- Municipalities: 7
- Largest city: Koper

Area
- • Total: 1,044 km^{2} (403 sq mi)

Population (2020)
- • Total: 115,913
- • Density: 110/km^{2} (290/sq mi)

Statistics
- • Households: 46839
- • employed: 38404
- • Unemployed: 6056
- • College/university students: 3702
- • Regional GDP (2019):: EUR 2,646 bn (EUR 22,894 per capita)
- HDI (2022): 0.928 very high · 2nd

= Coastal–Karst Statistical Region =

The Coastal–Karst Statistical Region (obalno-kraška statistična regija, Litorale-Carso) is a statistical region in southwest Slovenia. It covers the traditional and historical regions of Slovenian Istria and most of the Karst Plateau, which traditionally belonged to the County of Gorizia and Gradisca. The region has a sub-Mediterranean climate and is Slovenia's only statistical region bordering the sea. Its natural features enable the development of tourism, transport, and special agricultural crops. More than two-thirds of gross value added are generated by services (trade, accommodation, and transport); most was generated by activities at the Port of Koper and through seaside and spa tourism. The region recorded almost a quarter of all tourist nights in the country in 2013; slightly less than half by domestic tourists. Among foreign tourists, Italians, Austrians, and Germans predominated. In 2012 the region was one of four regions with a positive annual population growth rate (8.1‰). However, the age structure of the population was less favourable: in mid-2013 the ageing index was 133.3, which means that for every 100 inhabitants under 15 there were 133 inhabitants 65 or older. The farms in this region are among the smallest in Slovenia in terms of average utilised agricultural area per farm and in terms of the number of livestock on farms.

== Cities and towns ==
The Coastal–Karst Statistical Region includes four cities and towns, the largest of which is Koper.

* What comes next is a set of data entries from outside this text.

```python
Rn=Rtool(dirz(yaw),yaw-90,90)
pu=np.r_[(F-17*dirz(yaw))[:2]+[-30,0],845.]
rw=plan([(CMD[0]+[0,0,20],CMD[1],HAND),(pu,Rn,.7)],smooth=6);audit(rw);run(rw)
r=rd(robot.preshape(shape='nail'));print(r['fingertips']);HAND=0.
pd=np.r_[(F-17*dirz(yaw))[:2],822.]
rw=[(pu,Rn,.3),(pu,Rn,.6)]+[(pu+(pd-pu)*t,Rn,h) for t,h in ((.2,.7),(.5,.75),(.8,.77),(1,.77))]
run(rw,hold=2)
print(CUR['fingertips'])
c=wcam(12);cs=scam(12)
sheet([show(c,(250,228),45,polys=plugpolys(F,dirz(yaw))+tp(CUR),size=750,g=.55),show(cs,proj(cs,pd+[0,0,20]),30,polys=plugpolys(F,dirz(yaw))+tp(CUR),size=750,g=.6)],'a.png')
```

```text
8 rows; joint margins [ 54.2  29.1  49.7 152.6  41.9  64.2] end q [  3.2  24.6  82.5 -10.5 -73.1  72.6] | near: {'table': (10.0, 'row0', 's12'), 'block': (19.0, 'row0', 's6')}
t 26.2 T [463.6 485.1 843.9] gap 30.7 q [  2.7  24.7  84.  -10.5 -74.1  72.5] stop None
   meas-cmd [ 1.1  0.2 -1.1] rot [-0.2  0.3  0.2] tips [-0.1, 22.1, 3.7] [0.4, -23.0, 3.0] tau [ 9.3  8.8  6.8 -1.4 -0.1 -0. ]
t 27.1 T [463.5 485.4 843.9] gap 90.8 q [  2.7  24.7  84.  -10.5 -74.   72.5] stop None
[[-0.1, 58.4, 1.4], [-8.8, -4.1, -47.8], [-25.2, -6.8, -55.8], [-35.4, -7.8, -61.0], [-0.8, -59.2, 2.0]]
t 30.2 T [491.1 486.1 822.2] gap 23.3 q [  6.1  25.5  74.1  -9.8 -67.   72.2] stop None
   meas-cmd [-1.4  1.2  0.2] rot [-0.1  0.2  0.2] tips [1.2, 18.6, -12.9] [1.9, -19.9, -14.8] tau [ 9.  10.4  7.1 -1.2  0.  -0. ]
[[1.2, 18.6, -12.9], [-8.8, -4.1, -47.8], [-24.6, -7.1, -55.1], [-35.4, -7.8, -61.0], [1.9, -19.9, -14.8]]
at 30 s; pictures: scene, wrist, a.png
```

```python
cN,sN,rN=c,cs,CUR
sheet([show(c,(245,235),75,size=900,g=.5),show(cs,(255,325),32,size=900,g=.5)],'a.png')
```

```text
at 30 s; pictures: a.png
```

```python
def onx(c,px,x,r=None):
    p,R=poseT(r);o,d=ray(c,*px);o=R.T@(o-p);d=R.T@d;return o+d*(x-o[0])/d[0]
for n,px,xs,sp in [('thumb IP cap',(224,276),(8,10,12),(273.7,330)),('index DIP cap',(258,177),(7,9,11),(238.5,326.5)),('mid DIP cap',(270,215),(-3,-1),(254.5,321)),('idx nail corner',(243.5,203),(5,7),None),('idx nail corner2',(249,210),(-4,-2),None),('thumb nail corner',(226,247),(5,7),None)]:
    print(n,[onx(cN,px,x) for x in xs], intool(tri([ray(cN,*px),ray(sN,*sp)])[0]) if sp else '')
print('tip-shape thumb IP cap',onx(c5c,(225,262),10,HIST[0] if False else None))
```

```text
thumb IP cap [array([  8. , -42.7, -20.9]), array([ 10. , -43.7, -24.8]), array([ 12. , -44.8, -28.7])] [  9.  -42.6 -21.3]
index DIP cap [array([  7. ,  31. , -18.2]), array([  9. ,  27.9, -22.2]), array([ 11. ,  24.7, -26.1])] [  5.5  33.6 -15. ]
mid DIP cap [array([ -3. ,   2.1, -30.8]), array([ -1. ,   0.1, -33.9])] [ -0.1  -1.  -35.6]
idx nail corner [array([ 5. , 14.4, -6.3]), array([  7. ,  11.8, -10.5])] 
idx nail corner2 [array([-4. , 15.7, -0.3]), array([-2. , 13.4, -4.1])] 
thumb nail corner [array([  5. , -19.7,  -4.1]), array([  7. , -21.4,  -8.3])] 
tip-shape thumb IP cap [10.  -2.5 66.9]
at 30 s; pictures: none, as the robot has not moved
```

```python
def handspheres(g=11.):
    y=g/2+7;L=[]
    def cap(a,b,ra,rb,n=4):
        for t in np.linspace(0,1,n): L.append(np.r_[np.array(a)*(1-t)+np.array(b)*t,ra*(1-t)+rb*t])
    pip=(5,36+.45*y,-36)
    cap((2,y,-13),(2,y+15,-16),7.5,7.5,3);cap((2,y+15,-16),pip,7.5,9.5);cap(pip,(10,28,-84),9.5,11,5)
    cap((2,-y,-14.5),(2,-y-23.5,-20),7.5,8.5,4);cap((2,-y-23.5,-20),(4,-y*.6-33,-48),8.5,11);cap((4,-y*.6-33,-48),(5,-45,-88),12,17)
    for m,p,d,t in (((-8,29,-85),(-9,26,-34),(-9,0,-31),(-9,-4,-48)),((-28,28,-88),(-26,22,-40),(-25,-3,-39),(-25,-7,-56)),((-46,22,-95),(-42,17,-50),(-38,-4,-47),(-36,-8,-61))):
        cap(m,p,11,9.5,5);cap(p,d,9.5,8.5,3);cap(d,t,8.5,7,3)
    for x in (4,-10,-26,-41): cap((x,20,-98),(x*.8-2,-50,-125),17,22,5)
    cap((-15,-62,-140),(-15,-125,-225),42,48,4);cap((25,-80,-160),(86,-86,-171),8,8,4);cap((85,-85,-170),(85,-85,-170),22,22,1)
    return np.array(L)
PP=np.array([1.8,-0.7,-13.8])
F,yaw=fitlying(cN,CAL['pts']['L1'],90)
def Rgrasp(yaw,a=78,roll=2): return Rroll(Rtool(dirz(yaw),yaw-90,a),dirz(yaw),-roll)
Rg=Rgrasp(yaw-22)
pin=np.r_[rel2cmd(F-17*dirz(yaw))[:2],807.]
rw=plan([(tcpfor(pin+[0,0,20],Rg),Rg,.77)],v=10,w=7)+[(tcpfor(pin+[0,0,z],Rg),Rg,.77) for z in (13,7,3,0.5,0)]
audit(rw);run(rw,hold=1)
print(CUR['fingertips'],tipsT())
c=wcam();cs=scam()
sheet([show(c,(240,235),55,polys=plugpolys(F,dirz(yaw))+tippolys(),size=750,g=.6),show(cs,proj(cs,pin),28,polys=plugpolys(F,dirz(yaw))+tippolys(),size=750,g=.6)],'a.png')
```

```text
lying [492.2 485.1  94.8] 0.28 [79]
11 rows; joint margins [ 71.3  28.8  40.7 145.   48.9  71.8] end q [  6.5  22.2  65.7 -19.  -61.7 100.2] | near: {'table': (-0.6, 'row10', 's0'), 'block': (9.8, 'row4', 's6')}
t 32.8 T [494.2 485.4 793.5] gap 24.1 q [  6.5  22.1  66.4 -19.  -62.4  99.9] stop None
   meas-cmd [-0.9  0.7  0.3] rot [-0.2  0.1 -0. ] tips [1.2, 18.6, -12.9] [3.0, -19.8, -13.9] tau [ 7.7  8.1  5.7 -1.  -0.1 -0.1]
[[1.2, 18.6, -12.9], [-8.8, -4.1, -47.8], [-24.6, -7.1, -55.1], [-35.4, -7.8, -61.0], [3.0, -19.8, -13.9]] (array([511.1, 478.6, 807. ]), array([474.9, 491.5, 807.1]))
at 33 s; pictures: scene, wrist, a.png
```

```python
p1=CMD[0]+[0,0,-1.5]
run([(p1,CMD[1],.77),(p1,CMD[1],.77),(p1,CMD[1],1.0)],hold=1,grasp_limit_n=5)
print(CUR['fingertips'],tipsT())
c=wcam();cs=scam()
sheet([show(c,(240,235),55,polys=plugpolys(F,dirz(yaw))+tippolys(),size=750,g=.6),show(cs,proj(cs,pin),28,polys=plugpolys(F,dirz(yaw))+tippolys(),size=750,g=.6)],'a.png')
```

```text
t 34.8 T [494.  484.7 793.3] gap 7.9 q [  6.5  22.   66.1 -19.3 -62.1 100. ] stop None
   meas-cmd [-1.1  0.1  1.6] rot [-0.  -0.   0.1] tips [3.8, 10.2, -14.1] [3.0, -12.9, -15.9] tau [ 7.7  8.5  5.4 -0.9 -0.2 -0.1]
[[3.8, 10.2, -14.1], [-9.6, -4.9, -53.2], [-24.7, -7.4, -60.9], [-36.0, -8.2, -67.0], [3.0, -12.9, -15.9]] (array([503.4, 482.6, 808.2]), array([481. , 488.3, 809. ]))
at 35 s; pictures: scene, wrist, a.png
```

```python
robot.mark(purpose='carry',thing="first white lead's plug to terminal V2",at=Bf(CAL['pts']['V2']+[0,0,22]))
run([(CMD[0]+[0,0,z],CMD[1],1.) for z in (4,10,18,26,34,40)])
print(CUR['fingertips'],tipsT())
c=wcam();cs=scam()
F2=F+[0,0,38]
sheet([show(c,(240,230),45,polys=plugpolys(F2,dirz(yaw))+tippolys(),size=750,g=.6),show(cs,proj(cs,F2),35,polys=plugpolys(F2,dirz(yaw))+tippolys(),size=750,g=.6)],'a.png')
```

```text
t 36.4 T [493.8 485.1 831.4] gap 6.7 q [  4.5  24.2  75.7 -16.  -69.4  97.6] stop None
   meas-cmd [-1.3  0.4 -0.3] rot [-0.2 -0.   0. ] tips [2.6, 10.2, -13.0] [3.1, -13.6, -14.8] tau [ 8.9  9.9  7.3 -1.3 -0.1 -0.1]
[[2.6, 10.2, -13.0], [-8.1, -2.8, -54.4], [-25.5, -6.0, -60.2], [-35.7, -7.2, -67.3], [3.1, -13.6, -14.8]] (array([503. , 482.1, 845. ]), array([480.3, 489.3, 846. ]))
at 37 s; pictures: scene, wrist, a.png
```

| Rank | Name | Population (2021) |
|---|---|---|
| 1. | Koper | 26,054 |
| 2. | Izola | 11,819 |
| 3. | Sežana | 6,172 |
| 4. | Piran | 3,827 |

==Municipalities==
The Coastal–Karst Statistical Region comprises the following eight municipalities:

- Ankaran
- Divača
- Hrpelje-Kozina
- Izola
- Komen
- Koper
- Piran
- Sežana

== Demographics ==
It has an area of 1,044 km^{2} and an estimated 112,942 inhabitants (at 1 July 2015)—of whom almost half live in the coastal city of Koper—and the second-highest GDP per capita of the Slovenian regions. It has high percentage of foreigners, at 10% (after the Central Slovenia Statistical Region with 33%, the Drava Statistical Region with 12.6%, and the Savinja Statistical Region with 12%).

== Economy ==
This region has the highest percentage of people employed in tertiary (services) activities.
Employment structure: 77.8% services, 20.7% industry, 1.5% agriculture.

37.1% of the GDP is generated by transport, trade and catering business. 19.6% of all tourists visit this region, most of them from abroad (62.5%).

== Transportation ==
- Length of motorways: 83.6 km
- Length of other roads: 1551.6 km
- Also railways.
It has the largest and only commercial port situated in Koper along with marinas in Koper, Izola and Portorož. There is also a small international airport.